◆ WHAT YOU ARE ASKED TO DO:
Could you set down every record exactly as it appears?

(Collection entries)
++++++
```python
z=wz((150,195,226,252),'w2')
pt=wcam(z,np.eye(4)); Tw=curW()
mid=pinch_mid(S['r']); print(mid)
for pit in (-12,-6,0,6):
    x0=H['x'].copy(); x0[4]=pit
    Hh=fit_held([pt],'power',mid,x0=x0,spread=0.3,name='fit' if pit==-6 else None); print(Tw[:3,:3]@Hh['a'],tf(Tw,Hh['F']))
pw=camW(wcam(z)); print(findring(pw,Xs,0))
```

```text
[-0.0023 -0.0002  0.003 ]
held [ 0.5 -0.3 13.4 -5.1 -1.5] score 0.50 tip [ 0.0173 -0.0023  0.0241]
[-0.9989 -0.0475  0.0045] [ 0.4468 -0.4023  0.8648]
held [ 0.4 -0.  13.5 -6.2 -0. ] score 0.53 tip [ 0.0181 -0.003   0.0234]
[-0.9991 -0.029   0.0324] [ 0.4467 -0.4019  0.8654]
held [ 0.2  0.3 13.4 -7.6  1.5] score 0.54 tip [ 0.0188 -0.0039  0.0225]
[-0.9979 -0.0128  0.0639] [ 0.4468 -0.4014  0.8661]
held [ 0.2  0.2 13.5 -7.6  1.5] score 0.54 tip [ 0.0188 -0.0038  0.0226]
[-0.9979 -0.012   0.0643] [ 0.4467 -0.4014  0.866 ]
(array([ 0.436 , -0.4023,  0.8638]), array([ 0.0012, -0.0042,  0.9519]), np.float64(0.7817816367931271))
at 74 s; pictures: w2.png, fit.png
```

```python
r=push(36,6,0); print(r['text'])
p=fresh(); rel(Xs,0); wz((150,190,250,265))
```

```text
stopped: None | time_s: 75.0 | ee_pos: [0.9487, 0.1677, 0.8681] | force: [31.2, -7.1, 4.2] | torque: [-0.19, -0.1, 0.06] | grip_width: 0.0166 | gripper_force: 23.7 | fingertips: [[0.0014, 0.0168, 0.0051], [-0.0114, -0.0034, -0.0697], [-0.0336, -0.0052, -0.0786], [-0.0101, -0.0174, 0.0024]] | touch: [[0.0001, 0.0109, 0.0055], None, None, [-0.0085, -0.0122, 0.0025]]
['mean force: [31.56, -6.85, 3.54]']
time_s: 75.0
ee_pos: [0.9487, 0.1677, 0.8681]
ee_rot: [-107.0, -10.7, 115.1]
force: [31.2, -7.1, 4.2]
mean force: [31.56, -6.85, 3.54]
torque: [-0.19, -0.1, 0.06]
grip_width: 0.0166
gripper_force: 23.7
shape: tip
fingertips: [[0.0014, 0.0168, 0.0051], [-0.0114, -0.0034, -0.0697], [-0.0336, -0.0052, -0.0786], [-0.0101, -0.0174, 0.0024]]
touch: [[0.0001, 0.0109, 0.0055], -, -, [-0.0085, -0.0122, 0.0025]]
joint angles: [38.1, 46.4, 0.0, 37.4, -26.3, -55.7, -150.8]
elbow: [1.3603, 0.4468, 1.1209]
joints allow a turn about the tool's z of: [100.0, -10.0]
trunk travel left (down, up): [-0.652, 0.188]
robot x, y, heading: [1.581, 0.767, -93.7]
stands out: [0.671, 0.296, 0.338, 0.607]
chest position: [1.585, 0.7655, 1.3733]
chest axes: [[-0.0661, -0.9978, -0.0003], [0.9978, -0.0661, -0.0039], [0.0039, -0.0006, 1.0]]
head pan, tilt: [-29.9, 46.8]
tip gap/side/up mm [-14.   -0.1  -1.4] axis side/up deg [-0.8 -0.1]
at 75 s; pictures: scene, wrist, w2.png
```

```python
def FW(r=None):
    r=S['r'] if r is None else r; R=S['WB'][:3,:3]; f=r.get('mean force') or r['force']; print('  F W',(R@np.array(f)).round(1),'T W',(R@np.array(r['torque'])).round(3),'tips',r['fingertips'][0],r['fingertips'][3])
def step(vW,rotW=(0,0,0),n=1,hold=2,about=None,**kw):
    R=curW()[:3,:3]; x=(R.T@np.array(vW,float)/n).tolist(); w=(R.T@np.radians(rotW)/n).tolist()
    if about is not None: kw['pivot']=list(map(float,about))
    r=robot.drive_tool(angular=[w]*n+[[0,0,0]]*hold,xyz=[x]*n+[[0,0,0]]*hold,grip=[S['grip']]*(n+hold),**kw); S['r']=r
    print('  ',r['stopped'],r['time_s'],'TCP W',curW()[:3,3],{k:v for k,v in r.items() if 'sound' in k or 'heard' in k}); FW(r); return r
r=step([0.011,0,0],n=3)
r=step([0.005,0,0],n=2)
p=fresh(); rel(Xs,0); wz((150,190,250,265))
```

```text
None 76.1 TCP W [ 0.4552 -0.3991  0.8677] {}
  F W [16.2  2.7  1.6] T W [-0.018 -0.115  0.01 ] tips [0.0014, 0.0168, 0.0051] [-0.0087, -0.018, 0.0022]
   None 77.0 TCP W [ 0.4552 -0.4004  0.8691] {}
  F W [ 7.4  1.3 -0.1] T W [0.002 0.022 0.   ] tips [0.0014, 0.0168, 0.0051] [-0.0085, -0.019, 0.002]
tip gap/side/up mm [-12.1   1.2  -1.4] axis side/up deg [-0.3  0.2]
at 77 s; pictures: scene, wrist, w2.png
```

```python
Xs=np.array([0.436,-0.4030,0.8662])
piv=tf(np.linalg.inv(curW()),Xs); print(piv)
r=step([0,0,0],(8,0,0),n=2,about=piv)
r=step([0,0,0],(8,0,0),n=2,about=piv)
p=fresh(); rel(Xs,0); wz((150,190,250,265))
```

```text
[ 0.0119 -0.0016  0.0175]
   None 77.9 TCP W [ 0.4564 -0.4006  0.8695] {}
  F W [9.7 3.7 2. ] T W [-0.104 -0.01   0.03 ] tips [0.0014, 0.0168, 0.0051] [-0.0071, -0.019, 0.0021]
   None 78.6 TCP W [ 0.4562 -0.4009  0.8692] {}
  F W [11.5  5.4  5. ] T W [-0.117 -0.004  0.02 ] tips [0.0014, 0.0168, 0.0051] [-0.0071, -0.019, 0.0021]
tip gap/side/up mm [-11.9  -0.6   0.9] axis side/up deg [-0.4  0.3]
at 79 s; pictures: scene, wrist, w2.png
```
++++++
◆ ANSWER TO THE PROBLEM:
```python
z=wz((150,195,226,252),'w2')
pt=wcam(z,np.eye(4)); Tw=curW()
mid=pinch_mid(S['r']); print(mid)
for pit in (-12,-6,0,6):
    x0=H['x'].copy(); x0[4]=pit
    Hh=fit_held([pt],'power',mid,x0=x0,spread=0.3,name='fit' if pit==-6 else None); print(Tw[:3,:3]@Hh['a'],tf(Tw,Hh['F']))
pw=camW(wcam(z)); print(findring(pw,Xs,0))
```

```text
[-0.0023 -0.0002  0.003 ]
held [ 0.5 -0.3 13.4 -5.1 -1.5] score 0.50 tip [ 0.0173 -0.0023  0.0241]
[-0.9989 -0.0475  0.0045] [ 0.4468 -0.4023  0.8648]
held [ 0.4 -0.  13.5 -6.2 -0. ] score 0.53 tip [ 0.0181 -0.003   0.0234]
[-0.9991 -0.029   0.0324] [ 0.4467 -0.4019  0.8654]
held [ 0.2  0.3 13.4 -7.6  1.5] score 0.54 tip [ 0.0188 -0.0039  0.0225]
[-0.9979 -0.0128  0.0639] [ 0.4468 -0.4014  0.8661]
held [ 0.2  0.2 13.5 -7.6  1.5] score 0.54 tip [ 0.0188 -0.0038  0.0226]
[-0.9979 -0.012   0.0643] [ 0.4467 -0.4014  0.866 ]
(array([ 0.436 , -0.4023,  0.8638]), array([ 0.0012, -0.0042,  0.9519]), np.float64(0.7817816367931271))
at 74 s; pictures: w2.png, fit.png
```

```python
r=push(36,6,0); print(r['text'])
p=fresh(); rel(Xs,0); wz((150,190,250,265))
```

```text
stopped: None | time_s: 75.0 | ee_pos: [0.9487, 0.1677, 0.8681] | force: [31.2, -7.1, 4.2] | torque: [-0.19, -0.1, 0.06] | grip_width: 0.0166 | gripper_force: 23.7 | fingertips: [[0.0014, 0.0168, 0.0051], [-0.0114, -0.0034, -0.0697], [-0.0336, -0.0052, -0.0786], [-0.0101, -0.0174, 0.0024]] | touch: [[0.0001, 0.0109, 0.0055], None, None, [-0.0085, -0.0122, 0.0025]]
['mean force: [31.56, -6.85, 3.54]']
time_s: 75.0
ee_pos: [0.9487, 0.1677, 0.8681]
ee_rot: [-107.0, -10.7, 115.1]
force: [31.2, -7.1, 4.2]
mean force: [31.56, -6.85, 3.54]
torque: [-0.19, -0.1, 0.06]
grip_width: 0.0166
gripper_force: 23.7
shape: tip
fingertips: [[0.0014, 0.0168, 0.0051], [-0.0114, -0.0034, -0.0697], [-0.0336, -0.0052, -0.0786], [-0.0101, -0.0174, 0.0024]]
touch: [[0.0001, 0.0109, 0.0055], -, -, [-0.0085, -0.0122, 0.0025]]
joint angles: [38.1, 46.4, 0.0, 37.4, -26.3, -55.7, -150.8]
elbow: [1.3603, 0.4468, 1.1209]
joints allow a turn about the tool's z of: [100.0, -10.0]
trunk travel left (down, up): [-0.652, 0.188]
robot x, y, heading: [1.581, 0.767, -93.7]
stands out: [0.671, 0.296, 0.338, 0.607]
chest position: [1.585, 0.7655, 1.3733]
chest axes: [[-0.0661, -0.9978, -0.0003], [0.9978, -0.0661, -0.0039], [0.0039, -0.0006, 1.0]]
head pan, tilt: [-29.9, 46.8]
tip gap/side/up mm [-14.   -0.1  -1.4] axis side/up deg [-0.8 -0.1]
at 75 s; pictures: scene, wrist, w2.png
```

```python
def FW(r=None):
    r=S['r'] if r is None else r; R=S['WB'][:3,:3]; f=r.get('mean force') or r['force']; print('  F W',(R@np.array(f)).round(1),'T W',(R@np.array(r['torque'])).round(3),'tips',r['fingertips'][0],r['fingertips'][3])
def step(vW,rotW=(0,0,0),n=1,hold=2,about=None,**kw):
    R=curW()[:3,:3]; x=(R.T@np.array(vW,float)/n).tolist(); w=(R.T@np.radians(rotW)/n).tolist()
    if about is not None: kw['pivot']=list(map(float,about))
    r=robot.drive_tool(angular=[w]*n+[[0,0,0]]*hold,xyz=[x]*n+[[0,0,0]]*hold,grip=[S['grip']]*(n+hold),**kw); S['r']=r
    print('  ',r['stopped'],r['time_s'],'TCP W',curW()[:3,3],{k:v for k,v in r.items() if 'sound' in k or 'heard' in k}); FW(r); return r
r=step([0.011,0,0],n=3)
r=step([0.005,0,0],n=2)
p=fresh(); rel(Xs,0); wz((150,190,250,265))
```

```text
None 76.1 TCP W [ 0.4552 -0.3991  0.8677] {}
  F W [16.2  2.7  1.6] T W [-0.018 -0.115  0.01 ] tips [0.0014, 0.0168, 0.0051] [-0.0087, -0.018, 0.0022]
   None 77.0 TCP W [ 0.4552 -0.4004  0.8691] {}
  F W [ 7.4  1.3 -0.1] T W [0.002 0.022 0.   ] tips [0.0014, 0.0168, 0.0051] [-0.0085, -0.019, 0.002]
tip gap/side/up mm [-12.1   1.2  -1.4] axis side/up deg [-0.3  0.2]
at 77 s; pictures: scene, wrist, w2.png
```

```python
Xs=np.array([0.436,-0.4030,0.8662])
piv=tf(np.linalg.inv(curW()),Xs); print(piv)
r=step([0,0,0],(8,0,0),n=2,about=piv)
r=step([0,0,0],(8,0,0),n=2,about=piv)
p=fresh(); rel(Xs,0); wz((150,190,250,265))
```

```text
[ 0.0119 -0.0016  0.0175]
   None 77.9 TCP W [ 0.4564 -0.4006  0.8695] {}
  F W [9.7 3.7 2. ] T W [-0.104 -0.01   0.03 ] tips [0.0014, 0.0168, 0.0051] [-0.0071, -0.019, 0.0021]
   None 78.6 TCP W [ 0.4562 -0.4009  0.8692] {}
  F W [11.5  5.4  5. ] T W [-0.117 -0.004  0.02 ] tips [0.0014, 0.0168, 0.0051] [-0.0071, -0.019, 0.0021]
tip gap/side/up mm [-11.9  -0.6   0.9] axis side/up deg [-0.4  0.3]
at 79 s; pictures: scene, wrist, w2.png
```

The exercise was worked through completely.